But let it be assumed that the whole or any part of the balance of the installment sales contracts, amounting to $33,300, was defaulted in 1919 or at any later time; then the question arises: How should the loss occasioned by such defaults be treated for purposes of determining the income and excess profits tax?

The answer is that the proper portion (two-thirds in this case) of the amount of the defaulted payments should be charged against the unrealized profits and the balance (in this case one-third), representing the cost of the goods sold, should be allowed to the taxpayer as a deduction for losses actually sustained during the taxable year.

This method of treatment should be followed whether the goods are or are not recovered. If the goods are not recovered, it correctly reflects the facts without further entries upon the books. If the goods are recovered, their fair market value at the time of recovery should be credited as realized profits for that year, with a corresponding debit to the account of goods purchased. The difference (debit balance) between the two accounts of goods purchased and goods sold should reflect the value of the physical inventory at any given date. (C. B. 4, 86; O. D. 792.)

Some installment houses make arrangements with second-hand dealers to take over all goods returned. The dealer allows a price for these returned goods which allowance is credited by the installment house to the customer as the equivalent of a cash payment. A similar procedure is followed in those states which require recovered goods to be disposed of by public auction. Under this procedure that proportion of the remaining balance in the customer's account (after all receipts have been credited, including the value of the goods returned) which represents cost, or the taxpayer's capital invested therein, is allowed as a deduction in the return for the year the account is ascertained to be worthless.

The remainder of the account, representing unrealized gross profit, is charged against the unrealized profits and credited to installment sales accounts. The latter entry has no effect on the taxable net income to be reported for that year. While the law permits the deduction of a "reasonable addition to a reserve for bad debts," it is questionable whether the establishment of the reserve method is advisable in the case of installment houses.
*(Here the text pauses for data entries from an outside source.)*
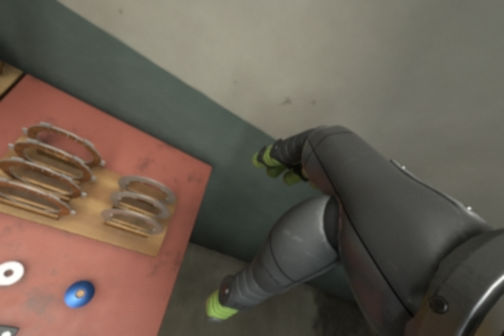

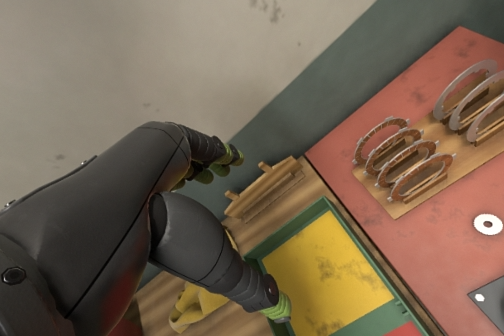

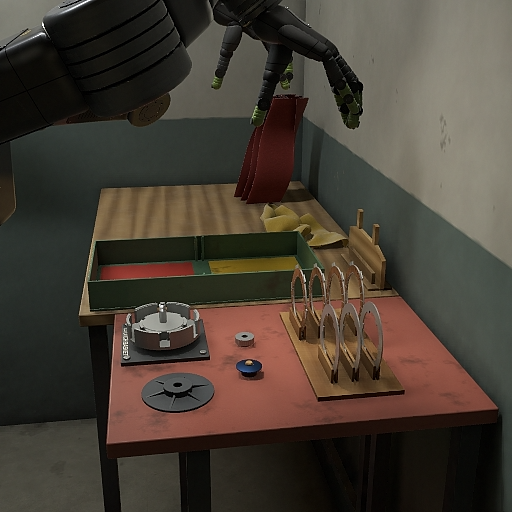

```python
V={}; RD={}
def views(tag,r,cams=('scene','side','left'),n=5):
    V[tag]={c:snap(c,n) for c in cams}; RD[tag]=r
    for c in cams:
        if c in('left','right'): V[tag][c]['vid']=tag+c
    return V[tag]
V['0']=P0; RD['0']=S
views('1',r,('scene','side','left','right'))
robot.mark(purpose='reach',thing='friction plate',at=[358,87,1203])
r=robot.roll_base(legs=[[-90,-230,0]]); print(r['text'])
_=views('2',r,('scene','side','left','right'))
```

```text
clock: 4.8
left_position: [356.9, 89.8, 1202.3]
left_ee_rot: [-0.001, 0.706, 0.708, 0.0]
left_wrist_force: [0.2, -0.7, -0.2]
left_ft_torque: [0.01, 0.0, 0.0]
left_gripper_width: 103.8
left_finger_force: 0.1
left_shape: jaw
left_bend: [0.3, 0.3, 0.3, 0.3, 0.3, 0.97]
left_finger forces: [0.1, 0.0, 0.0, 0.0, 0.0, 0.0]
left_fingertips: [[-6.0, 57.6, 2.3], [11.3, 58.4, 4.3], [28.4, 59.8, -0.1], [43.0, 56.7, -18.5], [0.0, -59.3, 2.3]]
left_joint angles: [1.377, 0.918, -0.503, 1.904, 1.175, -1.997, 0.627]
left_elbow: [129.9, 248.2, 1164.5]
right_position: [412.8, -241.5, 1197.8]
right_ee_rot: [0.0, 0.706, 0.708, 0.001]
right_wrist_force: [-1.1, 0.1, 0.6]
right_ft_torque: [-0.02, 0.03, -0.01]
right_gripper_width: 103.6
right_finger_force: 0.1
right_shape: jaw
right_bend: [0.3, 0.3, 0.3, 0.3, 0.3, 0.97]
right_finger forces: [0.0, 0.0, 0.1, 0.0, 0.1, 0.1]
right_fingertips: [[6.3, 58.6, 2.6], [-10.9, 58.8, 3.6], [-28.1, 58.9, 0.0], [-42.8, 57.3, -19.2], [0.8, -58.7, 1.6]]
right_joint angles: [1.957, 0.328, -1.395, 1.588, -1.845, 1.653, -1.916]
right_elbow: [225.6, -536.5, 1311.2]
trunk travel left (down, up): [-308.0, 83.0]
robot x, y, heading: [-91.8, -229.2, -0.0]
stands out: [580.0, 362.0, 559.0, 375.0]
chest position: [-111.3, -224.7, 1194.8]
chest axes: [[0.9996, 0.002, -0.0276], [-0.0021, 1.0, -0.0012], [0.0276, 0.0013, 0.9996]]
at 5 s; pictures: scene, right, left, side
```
The method indicated in O. D. 792 is predicated on the fact that the amount of the bad debt to be charged off represents the unrecovered cost of the goods sold to the particular customer who has defaulted.

Under the reserve method which deals with accounts in the aggregate (for explanation of the reserve method, see Chapter 35) it would hardly be practicable to make such an allocation.
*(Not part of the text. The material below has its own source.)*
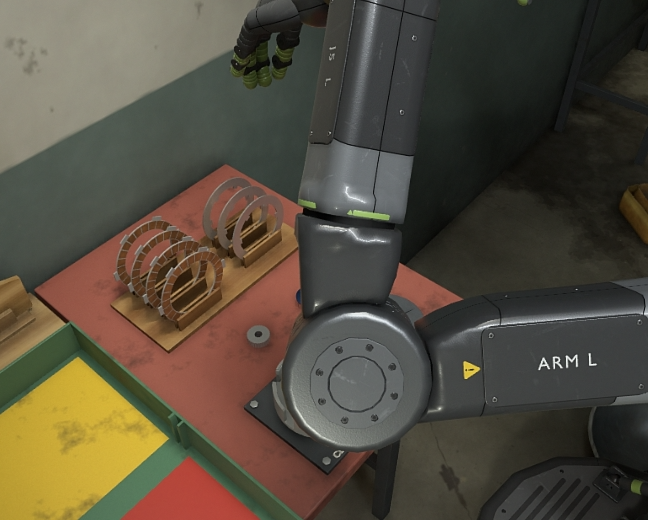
LOSSES. The Treasury has held that a loss incurred on a sale on the installment basis may not be prorated over the period of sale. (C. B. III-2, 108; I. T. 2063.) The new regulations also so provide. (Art. 42.)

NET LOSSES.-Paragraph (a) of section 206 states that "the term 'net loss' means the excess of the deductions allowed by section 214 or 234 over the gross income. "Sections 214 and 234 permit the deduction of "all the ordinary and necessary expenses paid or incurred . . . . in carrying on any trade or business."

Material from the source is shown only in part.